Development of Acute Myeloid Leukemia Cell Membrane Coated Nanoparticles (AMCNPs) for Cancer Vaccination Immunotherapy

Acute Myeloid Leukemia (AML) is the most common acute leukemia in adults and has a five-year survival rate under 50%. Most patients will relapse even after complete remission is achieved through standard chemotherapy. Thus, one barrier in current AML therapy is how to target the minimal residual disease during remission. Recent developments in understanding cancer cell antigen presentation and immunosuppression have revealed the promise of cancer immunotherapy in activating immune responses to target residual disease. Each leukemia patient has a unique spectrum of cell surface antigens, which are mostly uncharacterized. If these antigens can be efficiently presented to the patient's immune system, immune responses to fight the leukemia can be significantly enhanced. We therefore sought to develop and characterize an AML cell membrane-coated nanoparticle (AMCNP) platform with nanoparticles (NPs) carrying the same surface antigens as the source leukemic cells for use as an anti-cancer vaccine.

To demonstrate that our AMCNP vaccines enhance leukemia-specific antigen dendritic cell (DC) presentation and T-cell responses, we modified the C1498 murine AML cell line to express membrane-bound chicken ovalbumin (C1498-mOVA) as a model antigen. We confirmed that the C1498-mOVA line presents the OVA MHC class-I "SIINFEKL" antigen through flow-cytometry and LacZ B3Z T-cell activation assays. The C1498-mOVA line remained leukemogenic when injected into C57BL/6 mice, with survival times between 30 and 55 days.

We generated both C1498 and C1498-mOVA membrane-coated nanoparticles, that were packaged with CpG oligo-deoxynucleotides (CpG) as an immune-stimulatory adjuvant. The final AMCNPs exhibit a core-shell structure with uniform coating as shown by transmission electron microscopy. The C1498-mOVA AMCNPs retained mOVA antigen. To confirm that the C1498-mOVA AMCNPs can effectively stimulate DC OVA MHC class I cross-presentation, we pulsed primary bone marrow derived DCs with C1498 AMCNPs or C1498-mOVA AMCNPs; only the C1498-mOVA AMCNP pulsed DCs specifically elicited OVA MHC class-I T-cell activation in lacZ B3Z T-cell activation assays.

To verify that the AMCNPs can elicit antigen-specific immune responses in vivo, we vaccinated C57BL/6 mice with C1498 AMCNPs, C1498-mOVA AMCNPs, or equivalent amounts of whole cell lysates. When stimulated ex vivo with OVA peptide, immune-cell preparations from the C1498-mOVA AMCNP vaccinated mice showed significantly enhanced production of OVA-specific T-cells and IFN-γ, demonstrating increased immune responses. To assess if the enhanced cellular immunity afforded by the C1498-mOVA AMCNP formula can translate into functional rejection of leukemia cells, we performed a prophylactic study using the C1498-mOVA model. Mice vaccinated with the C1498-mOVA AMCNPs all survived beyond 120 days post C1498-mOVA cell challenge, compared to mock treated control mice which had a median survival of 60 days.
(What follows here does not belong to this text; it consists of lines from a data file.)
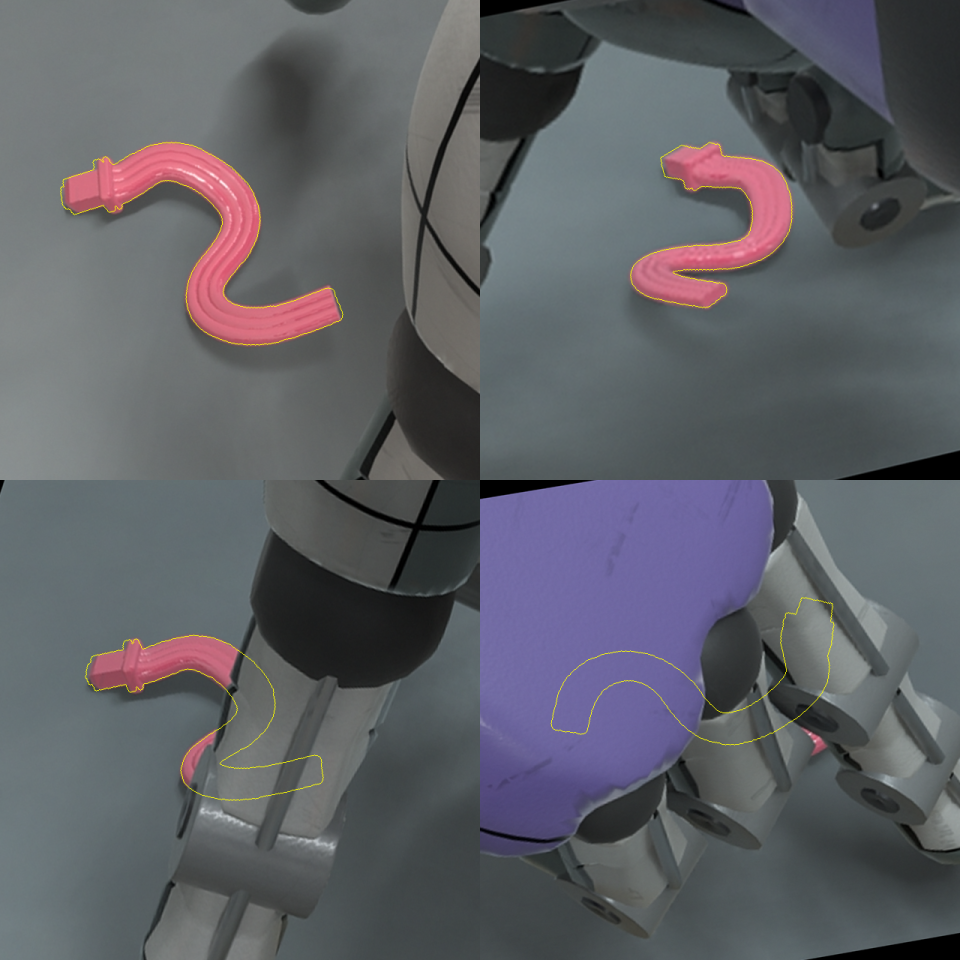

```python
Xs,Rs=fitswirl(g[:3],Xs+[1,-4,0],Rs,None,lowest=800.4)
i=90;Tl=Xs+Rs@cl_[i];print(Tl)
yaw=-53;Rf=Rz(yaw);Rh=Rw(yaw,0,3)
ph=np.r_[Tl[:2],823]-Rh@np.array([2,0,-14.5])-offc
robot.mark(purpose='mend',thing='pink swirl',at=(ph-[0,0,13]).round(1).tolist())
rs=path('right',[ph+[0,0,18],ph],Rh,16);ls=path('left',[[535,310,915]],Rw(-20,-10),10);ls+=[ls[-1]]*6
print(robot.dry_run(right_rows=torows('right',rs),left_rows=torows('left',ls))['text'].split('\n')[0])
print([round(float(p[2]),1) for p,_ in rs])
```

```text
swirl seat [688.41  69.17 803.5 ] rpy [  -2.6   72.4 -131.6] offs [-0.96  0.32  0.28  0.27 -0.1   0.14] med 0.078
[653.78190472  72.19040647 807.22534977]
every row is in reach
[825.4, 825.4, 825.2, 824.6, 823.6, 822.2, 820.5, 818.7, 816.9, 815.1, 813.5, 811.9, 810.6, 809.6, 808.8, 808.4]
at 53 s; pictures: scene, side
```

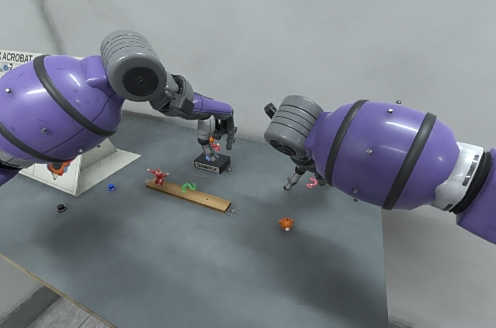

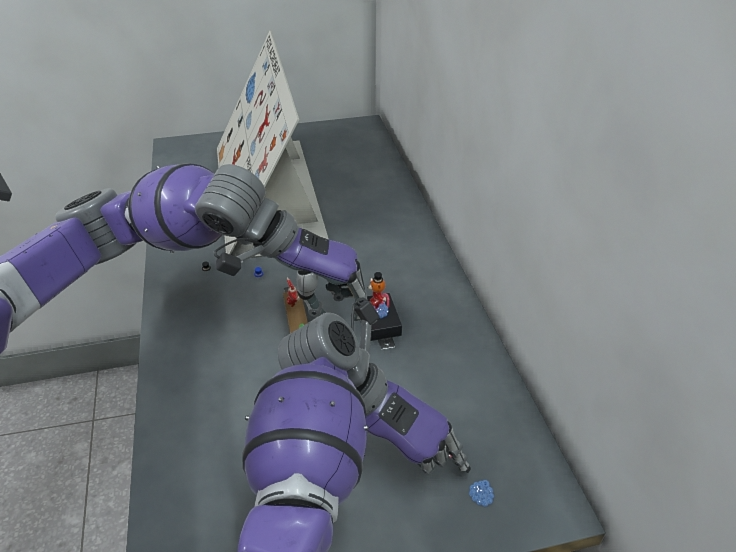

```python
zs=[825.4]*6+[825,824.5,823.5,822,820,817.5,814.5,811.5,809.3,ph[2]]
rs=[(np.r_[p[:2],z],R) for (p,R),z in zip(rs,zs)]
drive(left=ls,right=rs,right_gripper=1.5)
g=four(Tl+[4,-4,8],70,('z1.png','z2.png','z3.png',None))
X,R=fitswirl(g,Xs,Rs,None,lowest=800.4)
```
Collectively, we developed an AMCNP platform that carries AML surface antigens and can be packaged with immunostimulatory adjuvants. These AMCNPs retained AML specific antigens, elicited enhanced antigen specific immune responses after in vivo vaccination, and improved immunity against AML challenge. Therefore, using AML cell membrane coated NPs to enhance anticancer immunity is a feasible strategy for AML vaccination immunotherapy.